Attribution is important enough that several software licenses amount to little more than "attribute the original authors and don't sue us." Attribution is important enough that a right of attribution is incorporated into some countries copyright law as "authors rights".

Perhaps legally, in this case, they're owed nothing - but it's not unreasonable to consider stripping said attributions to be a dick move, even when legal. Maybe unsuprising, but a dick move nonetheless.


In fact, it's part of the license they tell you that the contributions are made under (CC BY-SA), hence it's not even legal.


In some countries you can't even sign away the right to attribution (ianal), so depending on where the contributor resides they might legally owe them that.


This seems like an odd argument. One can be angry about... well anything.
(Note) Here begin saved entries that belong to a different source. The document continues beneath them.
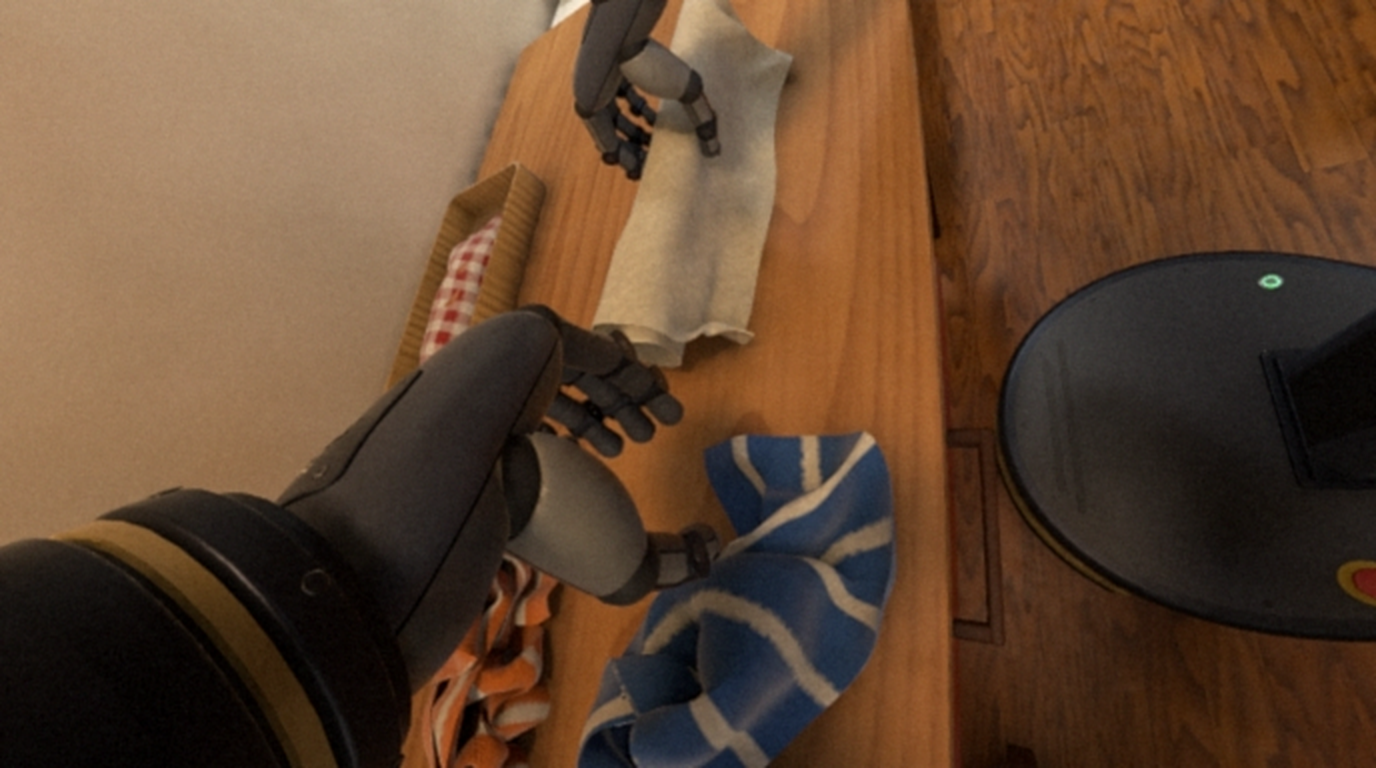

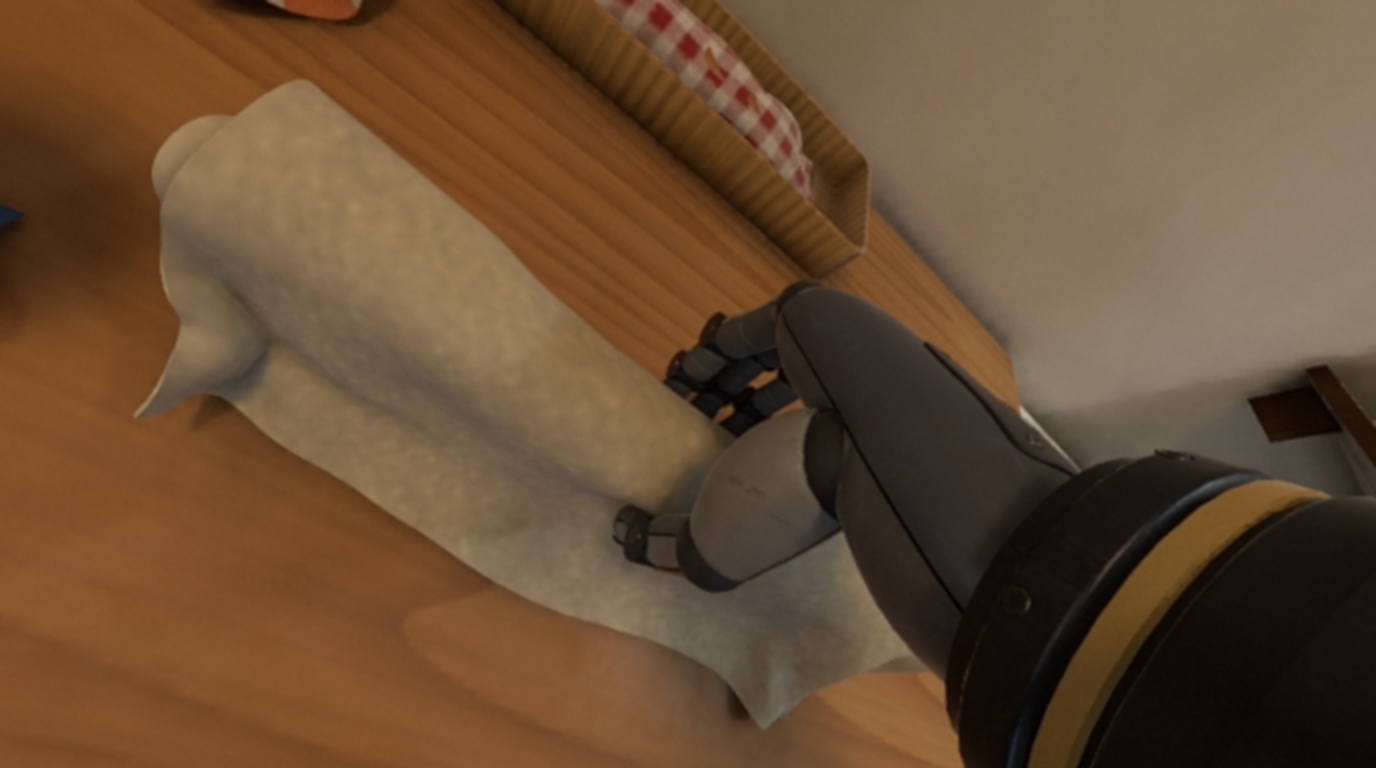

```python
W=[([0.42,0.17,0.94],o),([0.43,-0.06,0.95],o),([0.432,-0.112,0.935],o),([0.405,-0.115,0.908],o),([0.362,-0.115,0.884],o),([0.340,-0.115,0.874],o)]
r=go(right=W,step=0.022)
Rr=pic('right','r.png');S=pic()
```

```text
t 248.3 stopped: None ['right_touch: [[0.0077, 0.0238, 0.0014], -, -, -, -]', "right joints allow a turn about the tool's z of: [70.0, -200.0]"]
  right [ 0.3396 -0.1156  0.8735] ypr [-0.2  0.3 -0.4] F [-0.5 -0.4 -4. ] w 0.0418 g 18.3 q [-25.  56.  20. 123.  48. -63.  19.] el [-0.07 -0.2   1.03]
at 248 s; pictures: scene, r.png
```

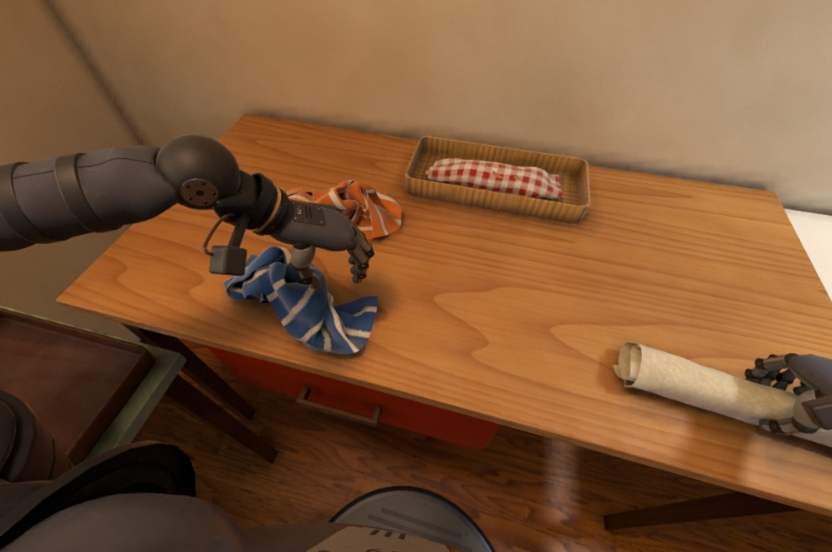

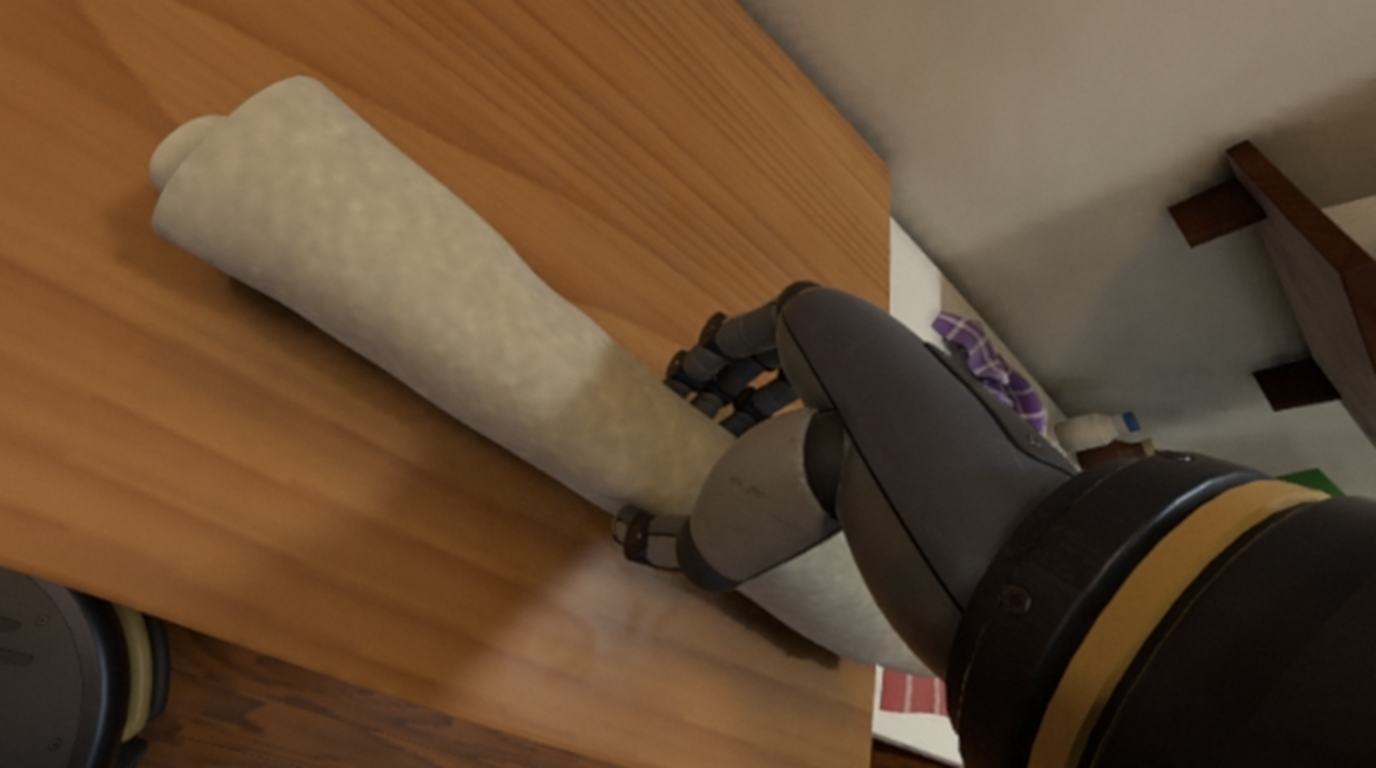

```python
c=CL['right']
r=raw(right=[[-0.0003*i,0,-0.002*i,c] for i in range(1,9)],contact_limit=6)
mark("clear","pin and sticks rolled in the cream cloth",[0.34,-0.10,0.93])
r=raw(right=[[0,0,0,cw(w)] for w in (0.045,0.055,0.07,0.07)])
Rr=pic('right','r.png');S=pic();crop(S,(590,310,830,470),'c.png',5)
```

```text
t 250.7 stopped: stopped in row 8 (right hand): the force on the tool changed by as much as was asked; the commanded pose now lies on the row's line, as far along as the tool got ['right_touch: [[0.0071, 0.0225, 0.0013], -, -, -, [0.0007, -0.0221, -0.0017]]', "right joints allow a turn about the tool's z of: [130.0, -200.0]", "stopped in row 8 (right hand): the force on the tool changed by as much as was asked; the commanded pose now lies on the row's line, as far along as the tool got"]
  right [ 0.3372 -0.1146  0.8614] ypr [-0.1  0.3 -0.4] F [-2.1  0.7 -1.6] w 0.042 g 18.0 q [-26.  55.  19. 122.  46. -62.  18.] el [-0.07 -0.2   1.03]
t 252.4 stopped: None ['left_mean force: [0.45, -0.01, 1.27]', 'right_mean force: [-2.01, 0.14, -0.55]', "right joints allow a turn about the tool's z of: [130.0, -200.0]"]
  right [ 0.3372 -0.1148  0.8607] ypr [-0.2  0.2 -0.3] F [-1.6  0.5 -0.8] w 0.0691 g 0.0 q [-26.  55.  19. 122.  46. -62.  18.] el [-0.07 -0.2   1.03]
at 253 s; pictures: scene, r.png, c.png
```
Not just things owed or not owed.

GP is venting some anger here at a relevant moment and the perspective is obviously valuable.


> Do they owe you something

Mozilla is allegedly an open source project, so yes they owe you things based on free software principles, such as attribution and right to fork.


The opensource ecosystem is built on a very thin veneer of perceived fairness: labor is free in the hope that it will bring you reputation (which you can leverage into actual remuneration). If you remove one side of the equation (no matter how hopeful or hypothetical that might have been in practice), the setup appears entirely exploitative, and people get angry.


If he was a contributor, MDN is partly his, in the sense that it can even be anyone's.